Pardon cher monsieur mais Bruno Retailleau est loin d’être un médiocre, très loin. C’est ce qui le distingue d’un Wauquier ou d’un Philippe.
Tous les avis sont respectables… en l’occurrence difficile de le trouver plus brillant que les autres…
Retailleau certes n’est pas médiocre mais reste englué dans son parti de chapeaux à plumes qui ont trahi la France sous l’égide de Sarkozy. Faire exploser LR, rejoindre CIOTTI puis se ranger derrière De Villiers pour enfin quitter l’UE : est-ce possible ou pas ?
Jospin est mort mais il est toujours là : au Conseil Constitutionnel, au Conseil d’Etat, à l’ARCOM, à la Cour des Comptes, à la Cour de Cassation…
et nous laisse en héritage les voiles partout, l’AME qui nous plombe les finances et toutes les forfaitures de la gauche mitterrandienne complice du grand déclin de la France. Je n’ai aucun regret pour lui sauf celui qu’il ai d’avoir existé
Un costume sur mesure pour de Gaulle, telle fut conçue la Constitution de 1958. Un président monarchique, voilà ce que fut le Général. Et si une restauration monarchique mettait un terme aux querelles de chefaillons pour la conquête du trône élyséen?
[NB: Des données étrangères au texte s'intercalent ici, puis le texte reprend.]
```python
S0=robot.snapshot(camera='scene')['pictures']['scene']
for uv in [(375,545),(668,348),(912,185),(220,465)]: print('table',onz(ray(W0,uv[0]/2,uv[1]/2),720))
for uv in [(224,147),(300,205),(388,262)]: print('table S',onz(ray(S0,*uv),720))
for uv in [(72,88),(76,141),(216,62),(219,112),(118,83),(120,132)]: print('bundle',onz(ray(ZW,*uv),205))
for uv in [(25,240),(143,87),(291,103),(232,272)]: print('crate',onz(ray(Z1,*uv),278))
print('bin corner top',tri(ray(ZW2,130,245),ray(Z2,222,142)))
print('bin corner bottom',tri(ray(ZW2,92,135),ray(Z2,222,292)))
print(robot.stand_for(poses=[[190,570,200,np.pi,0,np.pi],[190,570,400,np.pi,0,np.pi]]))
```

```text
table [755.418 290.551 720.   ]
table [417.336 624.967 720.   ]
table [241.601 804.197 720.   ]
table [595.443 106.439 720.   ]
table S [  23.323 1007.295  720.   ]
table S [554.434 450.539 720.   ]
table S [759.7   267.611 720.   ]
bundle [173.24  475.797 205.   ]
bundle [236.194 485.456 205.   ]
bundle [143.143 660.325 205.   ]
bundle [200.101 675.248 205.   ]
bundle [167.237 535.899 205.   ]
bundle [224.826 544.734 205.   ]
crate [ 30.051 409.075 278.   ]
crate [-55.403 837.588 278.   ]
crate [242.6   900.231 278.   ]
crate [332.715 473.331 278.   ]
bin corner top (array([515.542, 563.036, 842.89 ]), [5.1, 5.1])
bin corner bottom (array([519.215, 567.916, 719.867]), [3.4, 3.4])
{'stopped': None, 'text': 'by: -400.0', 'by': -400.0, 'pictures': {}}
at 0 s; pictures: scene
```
L’avenir serait-il à gauche ? Avec le RN ?… Aïe !
« Que reste-t-il de ce parti que Mitterrand avait conduit à la victoire ». Eerreur historique. Le PS d’alors n’était pas un parti, mais un conglomérat d’ambitions personnelles, rassemblées autour du chef des ambitieux et dont la ligne de mire était le pouvoir, indépendamment de toute conviction et à l’abri d’un voile de gauche.
Vouiii ! Il n’en demeure pas moins, de ce parti devenu ectoplasme, que ses idées, ses lois, ses organisations, ses apôtres recasés, ses pensées dominantes, gouvernent encore tous les quotidiens de la Nation, l’étouffent et la jettent à terre. Alors, c’est qui Raoul ?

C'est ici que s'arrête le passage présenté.